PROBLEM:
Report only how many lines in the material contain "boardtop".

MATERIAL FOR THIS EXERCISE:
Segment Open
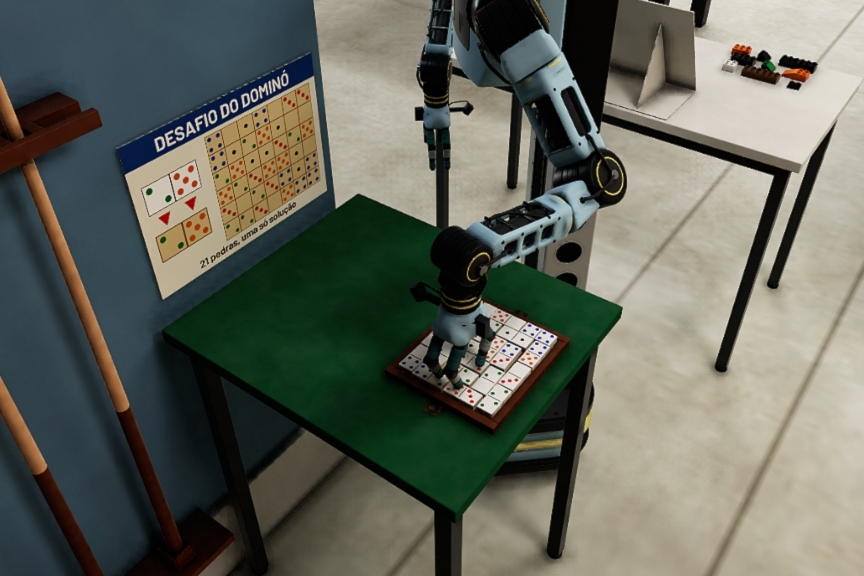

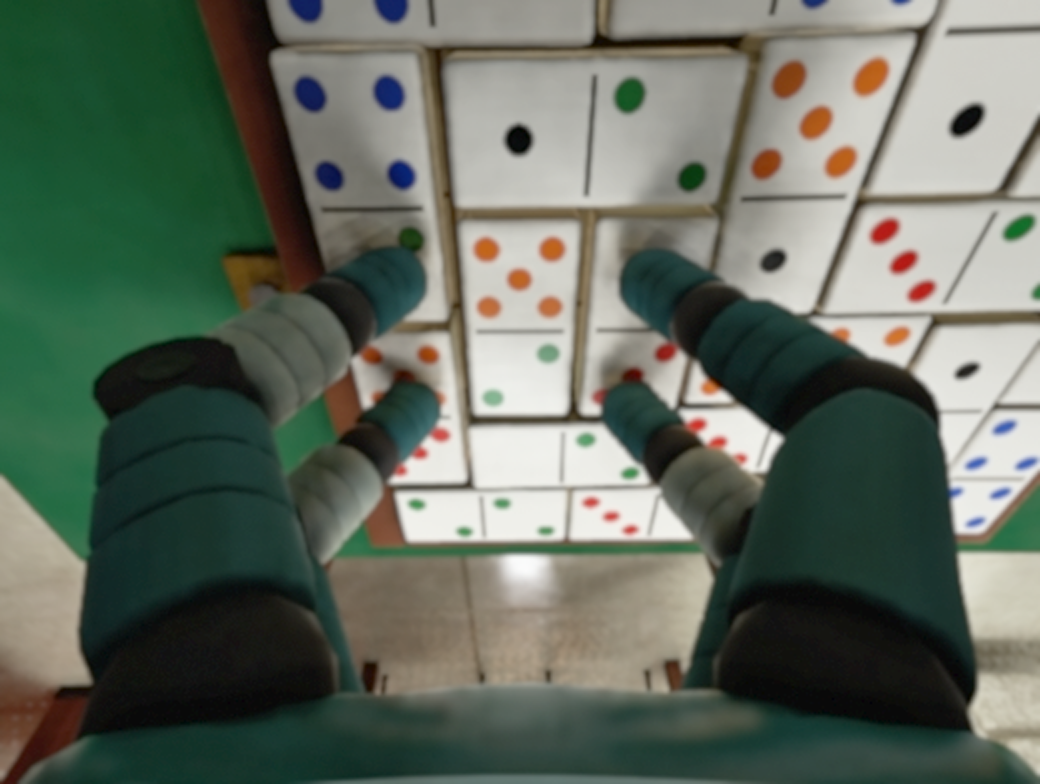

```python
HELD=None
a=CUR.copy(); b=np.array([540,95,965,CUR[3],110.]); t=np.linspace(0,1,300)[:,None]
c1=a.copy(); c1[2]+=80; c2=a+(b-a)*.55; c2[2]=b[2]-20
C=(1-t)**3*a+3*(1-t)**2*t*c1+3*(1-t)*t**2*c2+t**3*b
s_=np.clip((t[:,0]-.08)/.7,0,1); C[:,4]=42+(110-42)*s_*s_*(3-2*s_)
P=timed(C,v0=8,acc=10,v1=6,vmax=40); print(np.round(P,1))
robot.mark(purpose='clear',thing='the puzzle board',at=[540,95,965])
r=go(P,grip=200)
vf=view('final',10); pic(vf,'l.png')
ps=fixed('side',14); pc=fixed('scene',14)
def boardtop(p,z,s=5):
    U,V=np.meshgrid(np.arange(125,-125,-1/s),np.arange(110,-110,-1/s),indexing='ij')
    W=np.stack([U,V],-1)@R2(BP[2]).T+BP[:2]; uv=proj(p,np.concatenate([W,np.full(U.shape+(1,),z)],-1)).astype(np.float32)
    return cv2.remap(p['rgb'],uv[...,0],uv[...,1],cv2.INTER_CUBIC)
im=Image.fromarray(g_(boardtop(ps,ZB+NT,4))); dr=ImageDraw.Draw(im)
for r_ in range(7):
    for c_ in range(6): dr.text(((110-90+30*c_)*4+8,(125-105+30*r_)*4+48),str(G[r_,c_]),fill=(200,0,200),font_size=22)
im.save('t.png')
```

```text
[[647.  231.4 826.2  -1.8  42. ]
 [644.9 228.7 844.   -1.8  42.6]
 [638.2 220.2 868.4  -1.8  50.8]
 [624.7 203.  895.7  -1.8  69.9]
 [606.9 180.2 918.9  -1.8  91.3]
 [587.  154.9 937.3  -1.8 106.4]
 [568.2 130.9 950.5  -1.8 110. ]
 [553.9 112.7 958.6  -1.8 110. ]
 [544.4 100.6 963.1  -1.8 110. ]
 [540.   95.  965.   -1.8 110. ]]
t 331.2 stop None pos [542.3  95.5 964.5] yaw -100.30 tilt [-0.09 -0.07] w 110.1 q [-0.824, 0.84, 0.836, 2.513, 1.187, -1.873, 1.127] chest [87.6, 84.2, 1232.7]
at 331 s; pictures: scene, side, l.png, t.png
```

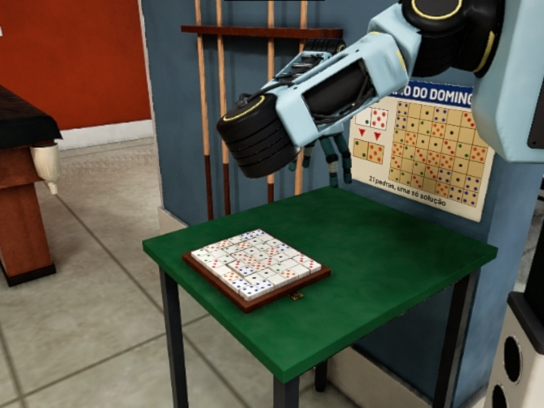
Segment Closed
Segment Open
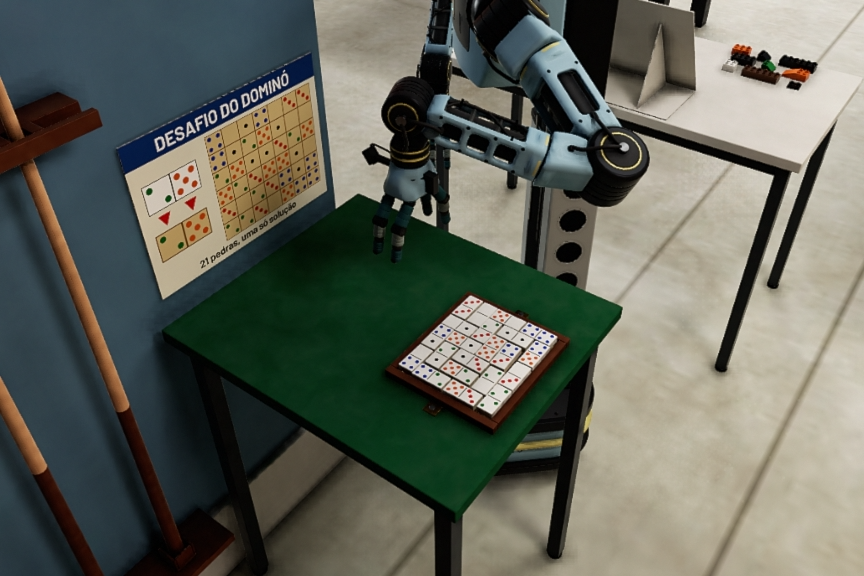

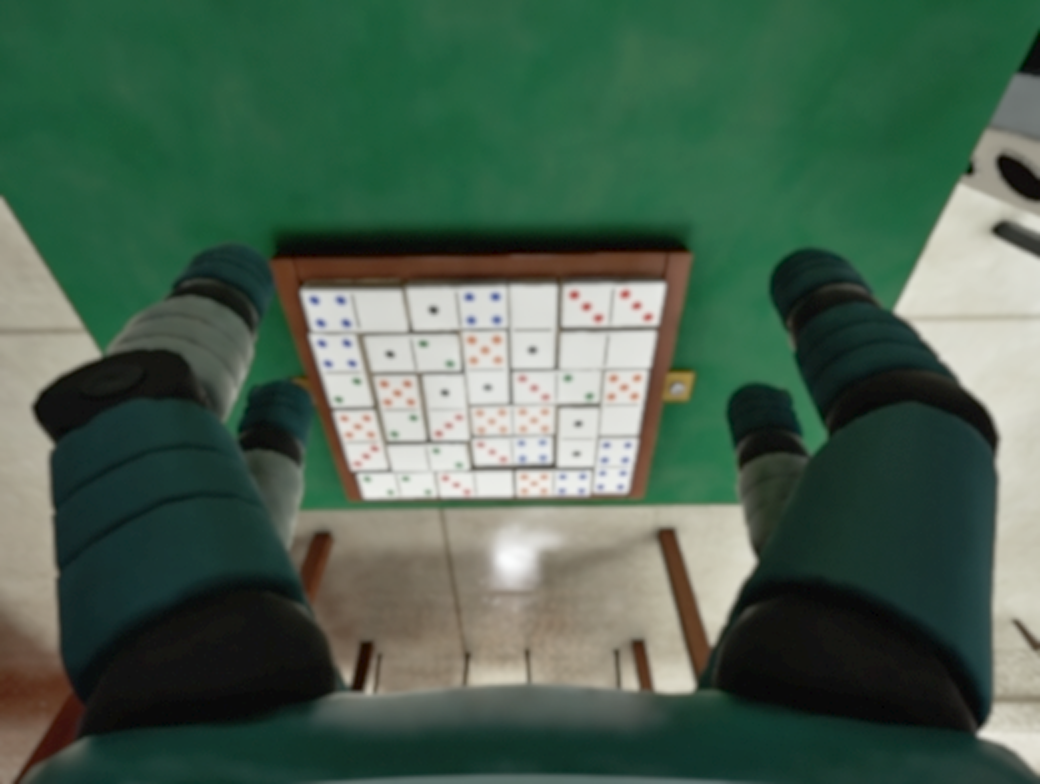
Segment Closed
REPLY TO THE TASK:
2